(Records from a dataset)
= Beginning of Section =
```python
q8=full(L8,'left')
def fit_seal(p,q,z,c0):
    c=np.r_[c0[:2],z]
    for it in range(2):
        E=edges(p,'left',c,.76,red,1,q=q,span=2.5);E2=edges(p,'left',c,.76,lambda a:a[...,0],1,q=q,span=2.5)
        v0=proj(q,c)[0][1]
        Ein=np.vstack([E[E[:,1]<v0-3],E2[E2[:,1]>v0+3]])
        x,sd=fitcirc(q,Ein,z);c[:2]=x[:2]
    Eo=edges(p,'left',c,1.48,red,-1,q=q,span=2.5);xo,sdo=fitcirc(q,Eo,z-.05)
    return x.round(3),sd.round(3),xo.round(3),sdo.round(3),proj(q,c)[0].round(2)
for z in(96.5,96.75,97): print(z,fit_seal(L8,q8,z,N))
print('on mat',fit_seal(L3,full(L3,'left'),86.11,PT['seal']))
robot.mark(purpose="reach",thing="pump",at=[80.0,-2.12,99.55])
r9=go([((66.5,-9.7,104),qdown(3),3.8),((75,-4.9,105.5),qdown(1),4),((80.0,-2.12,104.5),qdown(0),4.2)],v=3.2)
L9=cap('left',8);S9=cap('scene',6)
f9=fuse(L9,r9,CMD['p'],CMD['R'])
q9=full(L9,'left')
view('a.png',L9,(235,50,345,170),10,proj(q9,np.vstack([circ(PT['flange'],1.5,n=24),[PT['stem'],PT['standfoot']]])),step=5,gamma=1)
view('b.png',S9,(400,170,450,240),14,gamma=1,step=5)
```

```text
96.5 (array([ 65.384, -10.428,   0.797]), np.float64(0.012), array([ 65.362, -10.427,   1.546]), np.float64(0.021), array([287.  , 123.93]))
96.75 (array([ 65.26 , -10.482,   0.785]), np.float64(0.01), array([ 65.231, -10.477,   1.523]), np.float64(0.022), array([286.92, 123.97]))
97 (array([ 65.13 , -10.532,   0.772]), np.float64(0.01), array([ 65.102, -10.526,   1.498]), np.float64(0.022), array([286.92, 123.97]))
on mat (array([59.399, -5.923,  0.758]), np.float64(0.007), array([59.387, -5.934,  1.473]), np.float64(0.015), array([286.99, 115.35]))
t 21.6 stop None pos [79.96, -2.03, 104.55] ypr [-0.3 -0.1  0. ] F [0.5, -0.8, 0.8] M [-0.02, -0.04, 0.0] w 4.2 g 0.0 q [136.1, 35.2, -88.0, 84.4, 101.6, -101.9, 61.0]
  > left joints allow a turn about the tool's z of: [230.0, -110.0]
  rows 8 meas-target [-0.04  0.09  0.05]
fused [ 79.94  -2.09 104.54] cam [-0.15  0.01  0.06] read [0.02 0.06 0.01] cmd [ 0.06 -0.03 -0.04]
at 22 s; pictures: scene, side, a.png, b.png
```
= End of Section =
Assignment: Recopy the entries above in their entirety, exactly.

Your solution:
```python
q8=full(L8,'left')
def fit_seal(p,q,z,c0):
    c=np.r_[c0[:2],z]
    for it in range(2):
        E=edges(p,'left',c,.76,red,1,q=q,span=2.5);E2=edges(p,'left',c,.76,lambda a:a[...,0],1,q=q,span=2.5)
        v0=proj(q,c)[0][1]
        Ein=np.vstack([E[E[:,1]<v0-3],E2[E2[:,1]>v0+3]])
        x,sd=fitcirc(q,Ein,z);c[:2]=x[:2]
    Eo=edges(p,'left',c,1.48,red,-1,q=q,span=2.5);xo,sdo=fitcirc(q,Eo,z-.05)
    return x.round(3),sd.round(3),xo.round(3),sdo.round(3),proj(q,c)[0].round(2)
for z in(96.5,96.75,97): print(z,fit_seal(L8,q8,z,N))
print('on mat',fit_seal(L3,full(L3,'left'),86.11,PT['seal']))
robot.mark(purpose="reach",thing="pump",at=[80.0,-2.12,99.55])
r9=go([((66.5,-9.7,104),qdown(3),3.8),((75,-4.9,105.5),qdown(1),4),((80.0,-2.12,104.5),qdown(0),4.2)],v=3.2)
L9=cap('left',8);S9=cap('scene',6)
f9=fuse(L9,r9,CMD['p'],CMD['R'])
q9=full(L9,'left')
view('a.png',L9,(235,50,345,170),10,proj(q9,np.vstack([circ(PT['flange'],1.5,n=24),[PT['stem'],PT['standfoot']]])),step=5,gamma=1)
view('b.png',S9,(400,170,450,240),14,gamma=1,step=5)
```

```text
96.5 (array([ 65.384, -10.428,   0.797]), np.float64(0.012), array([ 65.362, -10.427,   1.546]), np.float64(0.021), array([287.  , 123.93]))
96.75 (array([ 65.26 , -10.482,   0.785]), np.float64(0.01), array([ 65.231, -10.477,   1.523]), np.float64(0.022), array([286.92, 123.97]))
97 (array([ 65.13 , -10.532,   0.772]), np.float64(0.01), array([ 65.102, -10.526,   1.498]), np.float64(0.022), array([286.92, 123.97]))
on mat (array([59.399, -5.923,  0.758]), np.float64(0.007), array([59.387, -5.934,  1.473]), np.float64(0.015), array([286.99, 115.35]))
t 21.6 stop None pos [79.96, -2.03, 104.55] ypr [-0.3 -0.1  0. ] F [0.5, -0.8, 0.8] M [-0.02, -0.04, 0.0] w 4.2 g 0.0 q [136.1, 35.2, -88.0, 84.4, 101.6, -101.9, 61.0]
  > left joints allow a turn about the tool's z of: [230.0, -110.0]
  rows 8 meas-target [-0.04  0.09  0.05]
fused [ 79.94  -2.09 104.54] cam [-0.15  0.01  0.06] read [0.02 0.06 0.01] cmd [ 0.06 -0.03 -0.04]
at 22 s; pictures: scene, side, a.png, b.png
```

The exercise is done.